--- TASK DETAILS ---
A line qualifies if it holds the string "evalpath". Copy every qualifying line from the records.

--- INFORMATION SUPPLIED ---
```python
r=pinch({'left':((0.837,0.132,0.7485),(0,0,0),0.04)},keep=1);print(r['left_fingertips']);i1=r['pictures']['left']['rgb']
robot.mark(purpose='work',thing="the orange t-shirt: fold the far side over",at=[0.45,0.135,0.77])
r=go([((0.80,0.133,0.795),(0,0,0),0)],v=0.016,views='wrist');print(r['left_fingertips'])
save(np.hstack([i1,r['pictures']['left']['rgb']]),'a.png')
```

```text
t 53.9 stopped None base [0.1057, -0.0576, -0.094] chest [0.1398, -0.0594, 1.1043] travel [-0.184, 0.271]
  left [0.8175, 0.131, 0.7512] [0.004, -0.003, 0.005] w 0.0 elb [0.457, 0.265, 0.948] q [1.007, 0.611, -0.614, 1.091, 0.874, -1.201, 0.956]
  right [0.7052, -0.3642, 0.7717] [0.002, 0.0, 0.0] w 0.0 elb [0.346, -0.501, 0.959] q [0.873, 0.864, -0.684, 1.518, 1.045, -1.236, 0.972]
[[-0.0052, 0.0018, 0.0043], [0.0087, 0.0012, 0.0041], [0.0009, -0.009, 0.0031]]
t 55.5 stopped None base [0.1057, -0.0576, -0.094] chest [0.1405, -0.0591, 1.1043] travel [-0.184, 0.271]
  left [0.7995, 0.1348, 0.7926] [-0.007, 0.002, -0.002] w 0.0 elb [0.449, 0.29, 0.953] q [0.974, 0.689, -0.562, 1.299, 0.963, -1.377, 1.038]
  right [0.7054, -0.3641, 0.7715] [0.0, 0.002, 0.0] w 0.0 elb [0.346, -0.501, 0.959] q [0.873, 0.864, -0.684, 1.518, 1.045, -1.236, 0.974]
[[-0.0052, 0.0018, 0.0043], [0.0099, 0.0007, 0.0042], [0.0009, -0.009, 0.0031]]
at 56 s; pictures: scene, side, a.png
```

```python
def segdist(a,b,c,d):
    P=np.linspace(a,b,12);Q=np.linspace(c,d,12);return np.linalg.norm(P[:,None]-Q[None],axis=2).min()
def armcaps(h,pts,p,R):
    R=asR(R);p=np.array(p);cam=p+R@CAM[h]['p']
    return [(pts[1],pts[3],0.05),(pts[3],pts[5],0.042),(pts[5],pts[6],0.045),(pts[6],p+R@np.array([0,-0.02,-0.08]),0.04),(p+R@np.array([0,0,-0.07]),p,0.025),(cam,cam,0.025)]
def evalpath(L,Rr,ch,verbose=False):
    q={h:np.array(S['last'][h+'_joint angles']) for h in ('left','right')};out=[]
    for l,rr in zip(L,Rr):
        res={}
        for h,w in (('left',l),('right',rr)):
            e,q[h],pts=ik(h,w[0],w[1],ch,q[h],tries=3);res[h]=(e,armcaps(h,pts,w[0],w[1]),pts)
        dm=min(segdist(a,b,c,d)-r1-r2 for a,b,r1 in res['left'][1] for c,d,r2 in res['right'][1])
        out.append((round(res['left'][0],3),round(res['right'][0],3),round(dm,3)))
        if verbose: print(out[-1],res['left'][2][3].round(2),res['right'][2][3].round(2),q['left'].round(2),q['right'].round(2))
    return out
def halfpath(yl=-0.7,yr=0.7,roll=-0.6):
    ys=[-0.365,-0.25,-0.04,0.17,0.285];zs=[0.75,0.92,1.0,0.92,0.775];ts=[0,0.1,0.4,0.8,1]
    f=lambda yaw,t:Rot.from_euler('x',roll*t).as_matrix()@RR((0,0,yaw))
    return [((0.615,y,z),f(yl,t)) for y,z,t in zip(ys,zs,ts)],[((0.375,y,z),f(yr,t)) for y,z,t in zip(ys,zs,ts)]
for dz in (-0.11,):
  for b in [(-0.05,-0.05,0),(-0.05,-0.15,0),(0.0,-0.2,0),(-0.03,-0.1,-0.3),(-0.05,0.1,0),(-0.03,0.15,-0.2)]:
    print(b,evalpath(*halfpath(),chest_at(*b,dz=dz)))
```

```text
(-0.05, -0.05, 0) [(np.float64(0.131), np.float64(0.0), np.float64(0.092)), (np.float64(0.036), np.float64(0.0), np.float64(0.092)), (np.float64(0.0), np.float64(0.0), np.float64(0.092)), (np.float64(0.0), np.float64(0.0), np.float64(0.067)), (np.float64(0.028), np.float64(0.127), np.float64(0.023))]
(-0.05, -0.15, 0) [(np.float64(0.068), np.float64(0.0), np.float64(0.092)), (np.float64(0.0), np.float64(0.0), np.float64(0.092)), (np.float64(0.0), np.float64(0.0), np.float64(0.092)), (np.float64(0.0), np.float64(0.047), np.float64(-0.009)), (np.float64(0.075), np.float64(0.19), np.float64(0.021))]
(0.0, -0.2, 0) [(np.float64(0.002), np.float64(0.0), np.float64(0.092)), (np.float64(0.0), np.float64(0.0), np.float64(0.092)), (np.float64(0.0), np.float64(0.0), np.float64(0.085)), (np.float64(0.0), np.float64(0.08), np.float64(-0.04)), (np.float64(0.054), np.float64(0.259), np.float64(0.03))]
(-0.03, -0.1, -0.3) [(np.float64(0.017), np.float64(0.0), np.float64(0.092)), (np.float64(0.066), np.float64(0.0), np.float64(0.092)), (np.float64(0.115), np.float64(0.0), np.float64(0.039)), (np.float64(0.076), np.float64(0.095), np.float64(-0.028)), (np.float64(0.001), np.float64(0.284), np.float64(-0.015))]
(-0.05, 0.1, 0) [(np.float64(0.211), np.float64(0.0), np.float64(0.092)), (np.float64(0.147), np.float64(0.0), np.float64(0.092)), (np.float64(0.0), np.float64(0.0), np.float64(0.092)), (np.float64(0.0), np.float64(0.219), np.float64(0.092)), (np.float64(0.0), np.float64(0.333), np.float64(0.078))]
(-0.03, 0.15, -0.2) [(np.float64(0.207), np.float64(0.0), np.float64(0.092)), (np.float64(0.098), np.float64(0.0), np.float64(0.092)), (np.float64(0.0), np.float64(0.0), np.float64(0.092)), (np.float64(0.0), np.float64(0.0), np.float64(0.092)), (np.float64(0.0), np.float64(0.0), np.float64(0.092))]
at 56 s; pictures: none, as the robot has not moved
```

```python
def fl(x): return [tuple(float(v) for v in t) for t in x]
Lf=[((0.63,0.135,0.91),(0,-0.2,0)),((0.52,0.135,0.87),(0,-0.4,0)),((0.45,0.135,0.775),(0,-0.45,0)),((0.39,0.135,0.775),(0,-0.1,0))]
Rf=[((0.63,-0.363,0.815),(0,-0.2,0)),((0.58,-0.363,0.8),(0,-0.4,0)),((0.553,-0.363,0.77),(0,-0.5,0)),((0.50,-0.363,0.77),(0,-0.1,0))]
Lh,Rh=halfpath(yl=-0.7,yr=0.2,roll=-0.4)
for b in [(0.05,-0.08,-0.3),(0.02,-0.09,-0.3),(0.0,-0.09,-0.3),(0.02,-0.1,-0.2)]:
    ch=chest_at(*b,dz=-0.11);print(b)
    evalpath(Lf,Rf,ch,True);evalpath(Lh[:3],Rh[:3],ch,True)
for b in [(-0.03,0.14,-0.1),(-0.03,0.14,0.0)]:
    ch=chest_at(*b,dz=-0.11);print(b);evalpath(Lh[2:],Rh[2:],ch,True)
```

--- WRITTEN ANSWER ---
def evalpath(L,Rr,ch,verbose=False):
    print(b,evalpath(*halfpath(),chest_at(*b,dz=dz)))
    evalpath(Lf,Rf,ch,True);evalpath(Lh[:3],Rh[:3],ch,True)
    ch=chest_at(*b,dz=-0.11);print(b);evalpath(Lh[2:],Rh[2:],ch,True)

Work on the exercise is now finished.